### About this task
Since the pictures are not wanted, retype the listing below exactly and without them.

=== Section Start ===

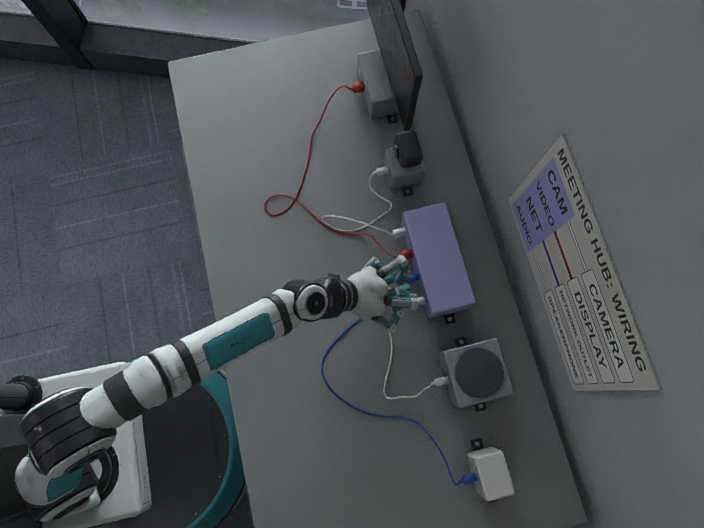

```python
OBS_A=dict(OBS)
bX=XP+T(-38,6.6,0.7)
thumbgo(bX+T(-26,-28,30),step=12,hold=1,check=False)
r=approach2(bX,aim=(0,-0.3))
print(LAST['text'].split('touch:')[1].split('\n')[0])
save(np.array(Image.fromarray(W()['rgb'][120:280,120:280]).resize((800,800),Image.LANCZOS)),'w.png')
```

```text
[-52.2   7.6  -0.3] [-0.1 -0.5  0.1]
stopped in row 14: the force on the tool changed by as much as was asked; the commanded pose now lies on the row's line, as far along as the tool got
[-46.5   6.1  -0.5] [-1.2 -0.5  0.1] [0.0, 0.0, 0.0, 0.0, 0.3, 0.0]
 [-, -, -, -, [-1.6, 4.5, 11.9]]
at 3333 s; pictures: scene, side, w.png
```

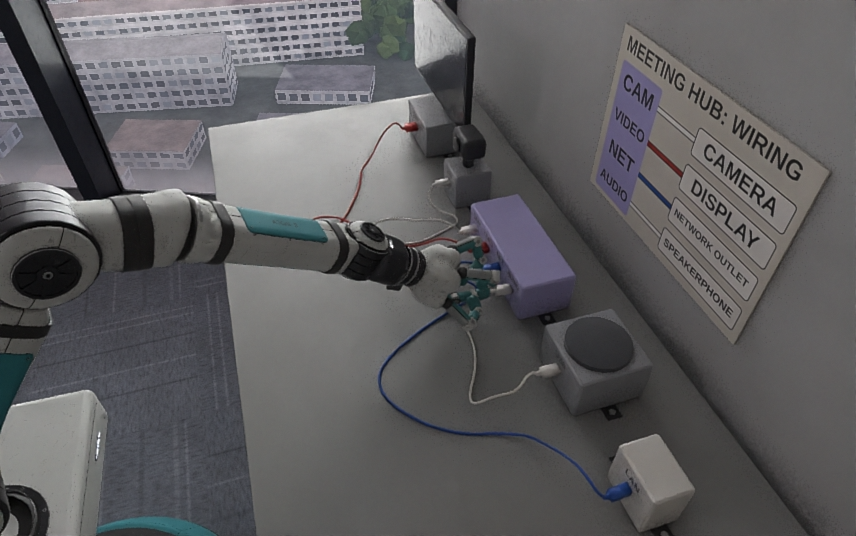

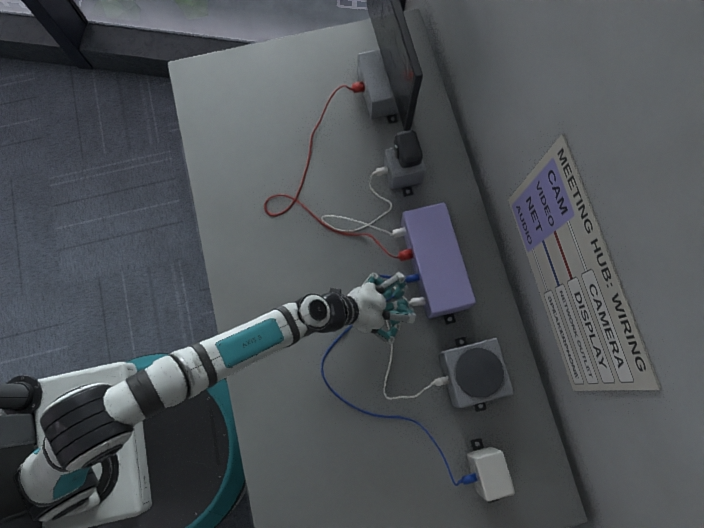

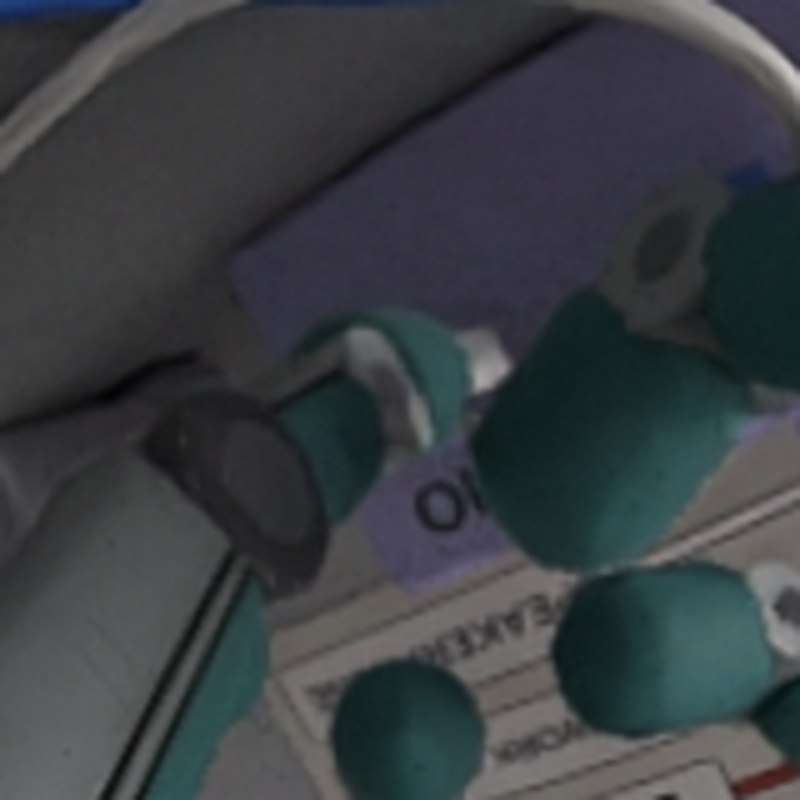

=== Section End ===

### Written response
```python
OBS_A=dict(OBS)
bX=XP+T(-38,6.6,0.7)
thumbgo(bX+T(-26,-28,30),step=12,hold=1,check=False)
r=approach2(bX,aim=(0,-0.3))
print(LAST['text'].split('touch:')[1].split('\n')[0])
save(np.array(Image.fromarray(W()['rgb'][120:280,120:280]).resize((800,800),Image.LANCZOS)),'w.png')
```

```text
[-52.2   7.6  -0.3] [-0.1 -0.5  0.1]
stopped in row 14: the force on the tool changed by as much as was asked; the commanded pose now lies on the row's line, as far along as the tool got
[-46.5   6.1  -0.5] [-1.2 -0.5  0.1] [0.0, 0.0, 0.0, 0.0, 0.3, 0.0]
 [-, -, -, -, [-1.6, 4.5, 11.9]]
at 3333 s; pictures: scene, side, w.png
```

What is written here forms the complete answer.